PSBs had reported net profit of ~1.41 trillion in FY24, ~1.04 trillion in FY23, and ~66,543 crore in FY22.
In FY26, State Bank of India (SBI), the country’s largest bank, posted its highest-ever annual net profit of ~80,032 crore, up 12.9 per cent Y-o-Y. While Bank of Baroda, the second-largest state-owned lender, reported a FY26 profit of ~20,021 crore, Punjab National Bank’s net profit stood at ~16,904 crore during FY26.
“PSBs continued to register strong financial performance during FY26, reflecting sustained business growth, improved asset quality, record profitability and strong capital position”, the ministry said.

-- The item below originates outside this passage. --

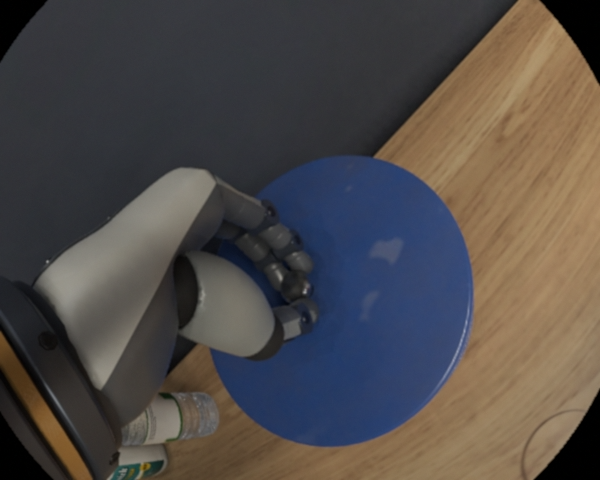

It added that the improved performance demonstrates the resilience, stability, and enhanced institutional capacity of PSBs in supporting the credit needs of a fast-growing Indian economy.

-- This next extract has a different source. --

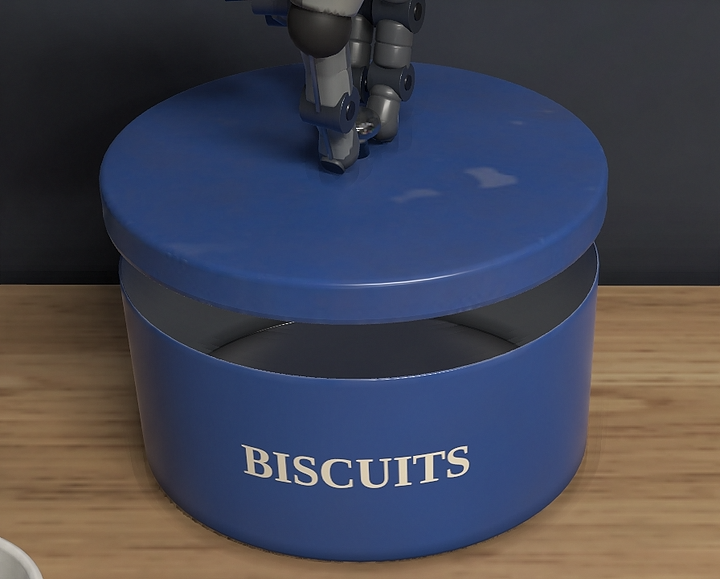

The aggregate business of PSBs increased to ~283.3 trillion, up 12.8 per cent Y-o-Y in FY26, with aggregate deposits rising 10.6 per cent Y-o-Y to Rs 156.3 trillion and advances increasing 15.7 per cent Y-o-Y to ~127 trillion.
“Credit growth in the retail, agriculture, and MSME (RAM) segments remained broad-based during FY26. RAM advances grew by 18.1 per cent, 15.5 per cent, and 18.2 per cent, respectively, reflecting the important role of PSBs in supporting entrepreneurship, strengthening financial inclusion, and enabling broad-based economic growth,” the ministry said.

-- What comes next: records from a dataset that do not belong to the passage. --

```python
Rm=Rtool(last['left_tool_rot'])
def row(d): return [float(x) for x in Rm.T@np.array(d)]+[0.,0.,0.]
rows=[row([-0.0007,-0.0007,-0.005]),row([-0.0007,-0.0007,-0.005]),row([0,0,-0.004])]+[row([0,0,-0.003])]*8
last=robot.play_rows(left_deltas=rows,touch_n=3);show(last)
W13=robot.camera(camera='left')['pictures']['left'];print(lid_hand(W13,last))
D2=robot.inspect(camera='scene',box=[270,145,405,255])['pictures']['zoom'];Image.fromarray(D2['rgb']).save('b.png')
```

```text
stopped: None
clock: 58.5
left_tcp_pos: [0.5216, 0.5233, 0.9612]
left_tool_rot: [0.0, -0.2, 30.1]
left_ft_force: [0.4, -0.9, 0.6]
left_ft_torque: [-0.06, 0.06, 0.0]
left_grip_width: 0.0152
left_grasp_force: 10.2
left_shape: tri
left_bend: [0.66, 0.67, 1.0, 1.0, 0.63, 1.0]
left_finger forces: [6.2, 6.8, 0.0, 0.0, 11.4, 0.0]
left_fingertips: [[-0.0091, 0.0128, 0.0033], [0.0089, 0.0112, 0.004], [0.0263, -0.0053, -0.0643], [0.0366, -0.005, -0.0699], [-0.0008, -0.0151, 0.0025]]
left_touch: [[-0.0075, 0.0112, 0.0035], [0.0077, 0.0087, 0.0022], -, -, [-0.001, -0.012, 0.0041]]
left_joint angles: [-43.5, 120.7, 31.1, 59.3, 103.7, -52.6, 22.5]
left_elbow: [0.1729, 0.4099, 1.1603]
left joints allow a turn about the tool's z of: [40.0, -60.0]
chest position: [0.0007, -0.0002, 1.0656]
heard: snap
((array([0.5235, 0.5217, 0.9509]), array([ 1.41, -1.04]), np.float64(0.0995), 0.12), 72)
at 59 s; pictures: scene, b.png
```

While business growth remained robust, the asset quality of PSBs also improved in FY26, with the gross non-performing assets (NPA) ratio declining to 1.93 per cent and the net NPA ratio falling to 0.39 per cent as of March 2026, reflecting historically low levels of stressed assets. In March 2025, the gross NPA ratio of PSBs stood at over 2 per cent, while the net NPA ratio was above 0.5 per cent.
Additionally, fresh slippages continued to decline during FY26, with slippage ratio reducing to 0.7 per cent. Total recoveries, including recoveries from written-off accounts, stood at ~86,971 crore, reflecting improved recovery mechanisms and better credit discipline across PSBs, the statement said.
Separately, their capital position remained healthy, with the Capital to Risk Weighted Assets Ratio (CRAR) improving to 16.6 per cent as of March, supported by internal accruals, retained earnings, and capital raising of ~50,551 crore during FY26. All PSBs maintained CRAR well above the regulatory requirement of 11.5 per cent, providing an adequate cushion for continued lending growth.
The ministry also noted that the operational efficiency of PSBs improved in FY26, with the cost-to-income ratio improving to 49.67 per cent, reflecting better cost management and gains from technology adoption and digital transformation initiatives.
The ministry said the continued improvement in the performance reflects the Indian economy’s resilience and the government’s sustained reforms aimed at strengthening the banking sector through improved governance, technology adoption, enhanced credit discipline, and wider access to formal credit. These measures have contributed to lower stressed assets, improved operational efficiency, and a stronger financial position for PSBs,” the ministry said.
It added that PSBs are well-capitalised, profitable, and institutionally stronger, enabling them to effectively support India’s growth aspirations and contribute meaningfully towards the vision of Viksit Bharat by 2047.